Opinión

Utopías

PISAR LA falda de ese cerro es lo mismo que hacerlo sobre la alfombra de la historia de Centroamérica. Una montaña coquetea con Honduras pero es patrimonio de El Salvador. Allí, en ese mismo punto, en la década de los noventa, existió un campo de refugiados en pleno periodo de post guerra. Un espacio de supervivencia. Uno de esos inhóspitos lugares que, a día de hoy, han poblado media Europa. Fueron nueve años de convivencia en medio de un frondoso bosque tropical donde todavía se intuye el bullicio de miles de personas. Dicen los más veteranos del lugar (quienes pertenecieron a la guerrilla durante casi una década) que hubo meses en los que comer suponía un privilegio inalcanzable: se hacía vida a la intemperie y se dormía bajo una humilde plancha de metal. Así fue transcurriendo una larga espera hasta los ansiados tiempos de Paz. Entretanto, la comunidad de Nuevo Gualcho fue tomando forma y una identidad imborrable. Un sistema de organización civil que el movimiento campesino cimentó sobre una escala de valores solo apoyada en una solidaridad bien entendida.
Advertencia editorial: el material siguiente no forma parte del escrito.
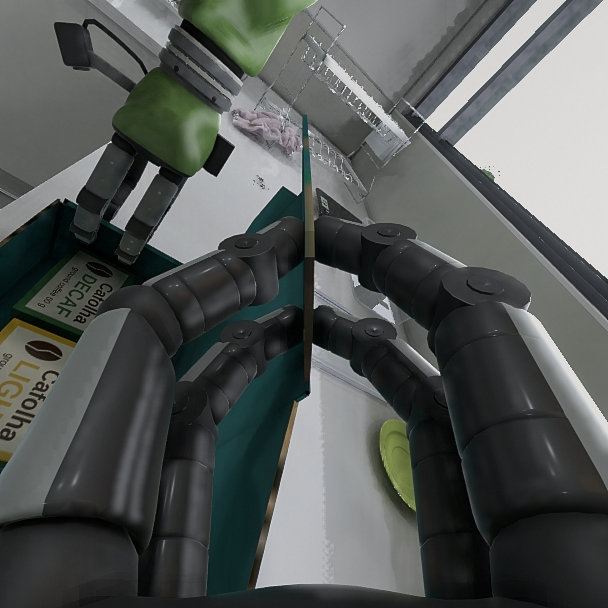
Una fórmula que trató de expulsar a la pobreza al exilio del pasado. Y, desde entonces, existe un estilo propio: hacer de las cosas más pequeñas, algo grande. Una casa comunal, una biblioteca o una radio son solo algunos ejemplos convertidos en un espejo social en el que otras comunidades, ahora, se miran con la ambición de traspasar el pórtico de las utopías.